When it comes to the freeze on public sector pay supposedly being ‘over’, it is all smoke and mirrors. Rishi Sunak has not agreed any particular rise, leaving it to pay review bodies, no doubt so he can ignore their recommendations. More to the point, local authorities have suffered massive cuts in the last decade and there are no moves to restores these cuts. It remains to be seen where the money for higher local authority wages will come from.
Meanwhile, the private sector continues to loot the NHS on an eye-watering scale – such as the £37bn allocated to a useless test and trace system – and any additional finance allegedly going to the NHS will more than likely find its way into shareholders pockets than into the pay packets of nurses or midwives.
Many will still be worse off after April
According to the Labour Party’s analysis “even if the hourly minimum wage rises to £9.50, a worker affected by the removal of the universal credit uplift, higher national insurance contributions and a freeze in income tax personal allowances, will still be £807 worse off from April — before taking into account the expected rise in gas and electricity prices next year”. (Financial Times, October 26)
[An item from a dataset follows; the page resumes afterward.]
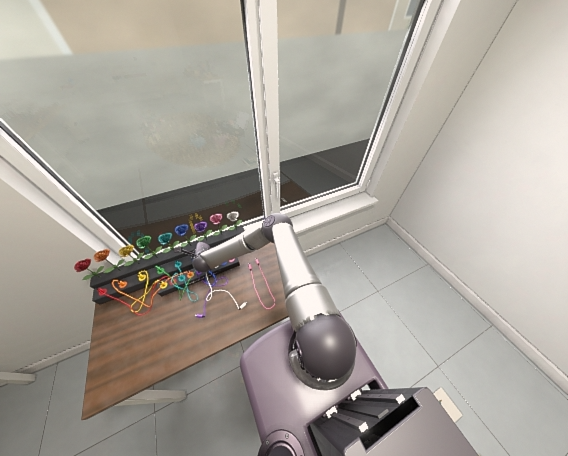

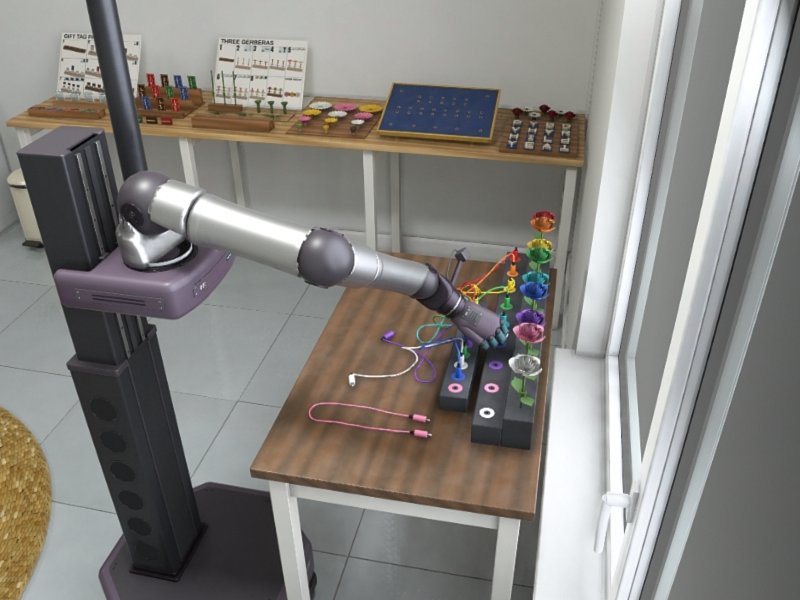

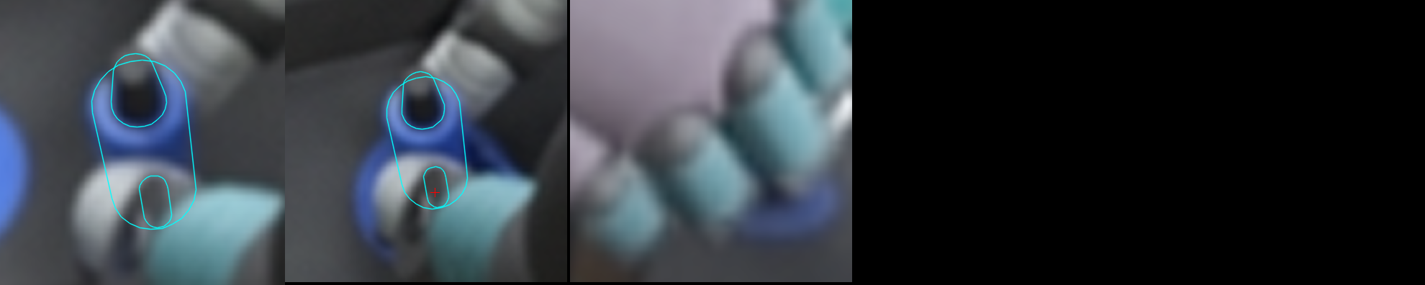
Tom Waters, a senior research economist at the Institute for Fiscal Studies, a think-tank, told the Financial Times that “while this boosts earnings for full-time minimum wage workers by over £1,000 per year, those on universal credit will see their disposable income go up by just £250 because their taxes rise and benefit receipt falls as their earnings increase”.
According to the Institute for Fiscal Studies, “millions of people are set to be worse off next year amid spiralling costs and tax rises, says an economic think tank”. (BBC website, October 28). This is because, the IFS says,“higher taxes on incomes would negate small wage increases for middle earners…Low-income households will also feel “real pain” as the cost of living is set to increase faster than benefit payments”.
The outlook for livings standards doesn’t match Sunak’s upbeat tone
The press has fallen over itself to reflect the sunny optimism that Sunak and Johnson wanted to project on Wednesday, but this ‘upbeat’ message will cut no ice. As Paul Johnson, director of the IFS, said, “millions will be worse off in the short term” because of rising prices, particularly for food and energy. “Unfortunately for him [Sunak] and for us”, Paul Johnson added, “the outlook for living standards does not match this upbeat tone.”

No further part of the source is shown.